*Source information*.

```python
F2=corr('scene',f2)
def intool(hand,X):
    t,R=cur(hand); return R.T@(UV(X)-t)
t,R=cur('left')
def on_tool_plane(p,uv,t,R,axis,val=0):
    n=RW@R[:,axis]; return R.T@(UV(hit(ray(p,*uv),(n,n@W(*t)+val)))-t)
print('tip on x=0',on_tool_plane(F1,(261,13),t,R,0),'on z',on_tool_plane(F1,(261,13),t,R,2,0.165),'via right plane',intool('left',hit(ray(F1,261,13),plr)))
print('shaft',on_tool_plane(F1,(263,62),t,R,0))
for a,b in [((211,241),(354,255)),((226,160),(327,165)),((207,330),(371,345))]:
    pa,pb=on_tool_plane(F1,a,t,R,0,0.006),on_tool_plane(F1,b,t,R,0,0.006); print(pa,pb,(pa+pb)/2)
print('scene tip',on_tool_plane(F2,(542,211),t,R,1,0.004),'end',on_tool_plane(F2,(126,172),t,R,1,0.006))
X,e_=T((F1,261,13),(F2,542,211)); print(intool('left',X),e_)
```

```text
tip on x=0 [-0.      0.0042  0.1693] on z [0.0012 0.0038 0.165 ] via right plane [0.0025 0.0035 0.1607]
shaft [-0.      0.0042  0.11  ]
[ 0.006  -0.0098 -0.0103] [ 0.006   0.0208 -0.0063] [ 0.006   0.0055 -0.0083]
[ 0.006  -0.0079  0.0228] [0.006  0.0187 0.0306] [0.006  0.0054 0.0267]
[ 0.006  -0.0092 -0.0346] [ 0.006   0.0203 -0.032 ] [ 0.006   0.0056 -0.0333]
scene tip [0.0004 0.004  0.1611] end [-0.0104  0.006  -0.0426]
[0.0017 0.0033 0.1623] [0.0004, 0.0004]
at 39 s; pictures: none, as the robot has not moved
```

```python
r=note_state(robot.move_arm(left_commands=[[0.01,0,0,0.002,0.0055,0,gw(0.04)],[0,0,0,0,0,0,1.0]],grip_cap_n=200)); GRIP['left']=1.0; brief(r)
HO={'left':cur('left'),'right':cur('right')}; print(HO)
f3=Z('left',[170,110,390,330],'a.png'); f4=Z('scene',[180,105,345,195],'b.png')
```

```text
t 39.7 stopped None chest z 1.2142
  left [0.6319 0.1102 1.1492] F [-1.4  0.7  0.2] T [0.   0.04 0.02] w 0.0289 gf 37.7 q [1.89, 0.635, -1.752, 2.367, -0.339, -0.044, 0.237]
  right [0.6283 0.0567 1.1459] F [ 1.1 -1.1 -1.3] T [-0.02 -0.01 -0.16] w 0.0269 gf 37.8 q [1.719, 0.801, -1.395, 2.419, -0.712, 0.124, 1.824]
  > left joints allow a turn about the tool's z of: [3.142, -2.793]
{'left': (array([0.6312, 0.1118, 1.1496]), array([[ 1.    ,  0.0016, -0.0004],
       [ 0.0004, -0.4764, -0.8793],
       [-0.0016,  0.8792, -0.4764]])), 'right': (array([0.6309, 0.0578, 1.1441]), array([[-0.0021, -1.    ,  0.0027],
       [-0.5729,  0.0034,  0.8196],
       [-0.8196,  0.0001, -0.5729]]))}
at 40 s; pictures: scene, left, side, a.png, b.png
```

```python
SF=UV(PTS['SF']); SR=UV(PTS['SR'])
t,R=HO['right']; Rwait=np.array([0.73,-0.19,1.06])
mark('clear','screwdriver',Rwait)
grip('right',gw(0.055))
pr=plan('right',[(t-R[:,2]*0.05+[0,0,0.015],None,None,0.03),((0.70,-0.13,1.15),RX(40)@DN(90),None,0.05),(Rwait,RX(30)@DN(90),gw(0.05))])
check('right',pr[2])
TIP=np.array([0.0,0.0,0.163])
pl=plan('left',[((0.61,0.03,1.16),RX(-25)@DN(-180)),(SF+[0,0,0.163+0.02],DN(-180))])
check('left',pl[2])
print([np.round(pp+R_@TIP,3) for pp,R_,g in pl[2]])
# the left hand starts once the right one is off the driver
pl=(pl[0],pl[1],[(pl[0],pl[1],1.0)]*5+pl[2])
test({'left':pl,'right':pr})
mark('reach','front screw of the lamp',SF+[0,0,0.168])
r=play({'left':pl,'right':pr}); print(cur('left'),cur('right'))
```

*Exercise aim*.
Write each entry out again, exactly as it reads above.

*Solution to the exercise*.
```python
F2=corr('scene',f2)
def intool(hand,X):
    t,R=cur(hand); return R.T@(UV(X)-t)
t,R=cur('left')
def on_tool_plane(p,uv,t,R,axis,val=0):
    n=RW@R[:,axis]; return R.T@(UV(hit(ray(p,*uv),(n,n@W(*t)+val)))-t)
print('tip on x=0',on_tool_plane(F1,(261,13),t,R,0),'on z',on_tool_plane(F1,(261,13),t,R,2,0.165),'via right plane',intool('left',hit(ray(F1,261,13),plr)))
print('shaft',on_tool_plane(F1,(263,62),t,R,0))
for a,b in [((211,241),(354,255)),((226,160),(327,165)),((207,330),(371,345))]:
    pa,pb=on_tool_plane(F1,a,t,R,0,0.006),on_tool_plane(F1,b,t,R,0,0.006); print(pa,pb,(pa+pb)/2)
print('scene tip',on_tool_plane(F2,(542,211),t,R,1,0.004),'end',on_tool_plane(F2,(126,172),t,R,1,0.006))
X,e_=T((F1,261,13),(F2,542,211)); print(intool('left',X),e_)
```

```text
tip on x=0 [-0.      0.0042  0.1693] on z [0.0012 0.0038 0.165 ] via right plane [0.0025 0.0035 0.1607]
shaft [-0.      0.0042  0.11  ]
[ 0.006  -0.0098 -0.0103] [ 0.006   0.0208 -0.0063] [ 0.006   0.0055 -0.0083]
[ 0.006  -0.0079  0.0228] [0.006  0.0187 0.0306] [0.006  0.0054 0.0267]
[ 0.006  -0.0092 -0.0346] [ 0.006   0.0203 -0.032 ] [ 0.006   0.0056 -0.0333]
scene tip [0.0004 0.004  0.1611] end [-0.0104  0.006  -0.0426]
[0.0017 0.0033 0.1623] [0.0004, 0.0004]
at 39 s; pictures: none, as the robot has not moved
```

```python
r=note_state(robot.move_arm(left_commands=[[0.01,0,0,0.002,0.0055,0,gw(0.04)],[0,0,0,0,0,0,1.0]],grip_cap_n=200)); GRIP['left']=1.0; brief(r)
HO={'left':cur('left'),'right':cur('right')}; print(HO)
f3=Z('left',[170,110,390,330],'a.png'); f4=Z('scene',[180,105,345,195],'b.png')
```

```text
t 39.7 stopped None chest z 1.2142
  left [0.6319 0.1102 1.1492] F [-1.4  0.7  0.2] T [0.   0.04 0.02] w 0.0289 gf 37.7 q [1.89, 0.635, -1.752, 2.367, -0.339, -0.044, 0.237]
  right [0.6283 0.0567 1.1459] F [ 1.1 -1.1 -1.3] T [-0.02 -0.01 -0.16] w 0.0269 gf 37.8 q [1.719, 0.801, -1.395, 2.419, -0.712, 0.124, 1.824]
  > left joints allow a turn about the tool's z of: [3.142, -2.793]
{'left': (array([0.6312, 0.1118, 1.1496]), array([[ 1.    ,  0.0016, -0.0004],
       [ 0.0004, -0.4764, -0.8793],
       [-0.0016,  0.8792, -0.4764]])), 'right': (array([0.6309, 0.0578, 1.1441]), array([[-0.0021, -1.    ,  0.0027],
       [-0.5729,  0.0034,  0.8196],
       [-0.8196,  0.0001, -0.5729]]))}
at 40 s; pictures: scene, left, side, a.png, b.png
```

```python
SF=UV(PTS['SF']); SR=UV(PTS['SR'])
t,R=HO['right']; Rwait=np.array([0.73,-0.19,1.06])
mark('clear','screwdriver',Rwait)
grip('right',gw(0.055))
pr=plan('right',[(t-R[:,2]*0.05+[0,0,0.015],None,None,0.03),((0.70,-0.13,1.15),RX(40)@DN(90),None,0.05),(Rwait,RX(30)@DN(90),gw(0.05))])
check('right',pr[2])
TIP=np.array([0.0,0.0,0.163])
pl=plan('left',[((0.61,0.03,1.16),RX(-25)@DN(-180)),(SF+[0,0,0.163+0.02],DN(-180))])
check('left',pl[2])
print([np.round(pp+R_@TIP,3) for pp,R_,g in pl[2]])
# the left hand starts once the right one is off the driver
pl=(pl[0],pl[1],[(pl[0],pl[1],1.0)]*5+pl[2])
test({'left':pl,'right':pr})
mark('reach','front screw of the lamp',SF+[0,0,0.168])
r=play({'left':pl,'right':pr}); print(cur('left'),cur('right'))
```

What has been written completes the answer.